Die durch den GKV-Spitzenverband angegebene Antwort ist jedoch eher schwach ausgefallen: "
Der Grundsatz „neuer Arzt -> neuer Regelfall“ gilt nicht, da sich ein Arzt vor der Verordnung von Heilmitteln vom Zustand des Patienten überzeugen muss. In diesem Zusammenhang sind auch andere Heilmittel-Verordnungen abzufragen."
So, so, die Abfrage des Zustandes eines neuen Patienten hat also etwas mit seinen laufenden Heilmittel-Verordnungen zu tun. Was für ein Rückschluss. Da sieht man doch mal wieder wie sehr die Praxis mit dem Wunschdenken der Verfasser differiert.
Positiv ist, dass der ICD-10 Schlüssel nun aus Kassensicht auf einer Verordnung ausreicht und nicht noch die Klardiagnose ausgeschrieben werden muss.
Das erspart Schreibarbeit für Arzt und Helferinnen. Zudem wird mit der Angabe der ICD-10 Verschlüsselung verhindert, dass Diagnosen notiert werden, die keine sind (wie z.B. Entwicklungsverzögerungen).
Falsche Diagnosen werden bei der Abrechnungsprüfung bewertet, als wäre keine Diagnose auf der Verordnung angegeben worden und damit würde die Verordnung abgesetzt werden.
Achtung: Trotz ICD-10 Schlüssel sind Indikationsschlüssel und Leitsymptomatik jedoch weiterhin auf der Verordnung anzugeben.
Zudem muss die Leitsymptomatik nicht auf dem Rezept ausgeschrieben werden, wenn sie sich aus dem Indikationsschlüssel ergibt.
Die Kassenärztliche Bundesvereinigung verweist hingegen weiter auf den
konsentierten Fragen- und Antwortenkatalog aus 2005.
Hintergrund: Das Vorhaben des Vorstandes der Kassenärztlichen Bundesvereinigung Dr. Carl-Heinz Müller den Heilmittelkatalog auf Basis der evidenzbasierten Medizin anzupassen.
Herr Dr. Müller ist Mitglied des Gemeinsamen Bundesausschusses und verfügt damit über entsprechenden Einfluss auf die Überarbeitung.
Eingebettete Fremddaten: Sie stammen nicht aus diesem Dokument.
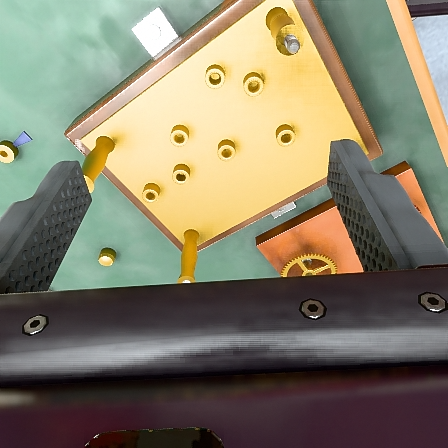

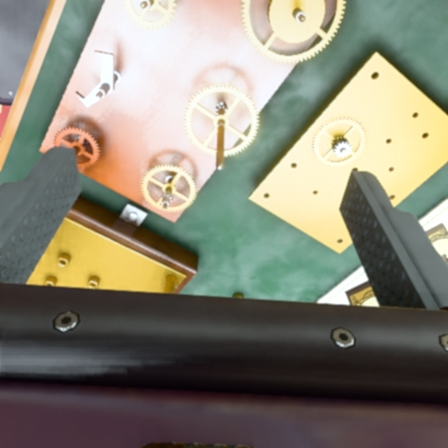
Der Verband der Logopäden (dbl) und Sprachtherapeuten (dbs) kritisiert dieses Vorhaben scharf. Der BED e.V. schließt sich der Haltung des dbl/dbs an, der anmahnt, dass das Fehlen von Studien noch kein Beleg für mangelnde Wirksamkeit ist. Darauf hat der BED bereits im Artikel "
AOK will mehr Verhandlungsspielraum im Vertragswettbewerb" hingewiesen.
Mehr noch: Durch die evidenzbasierte Medizin wird die hohe gesundheitliche Wirkung der ärztlichen und therapeutischen Zuwendung vollkommen außer Acht gelassen.
Wir werden sowohl Herrn Dr. Müller als auch die weiteren Mitglieder des Gemeinsamen Bundesausschusses, der sowohl die Heilmittelrichtlinie als auch den Heilmittelkatalog festlegt, zu dieser offensichtlichen Diskrepanz befragen. Der BED e.V. wird seine Mitglieder darüber weiter informieren.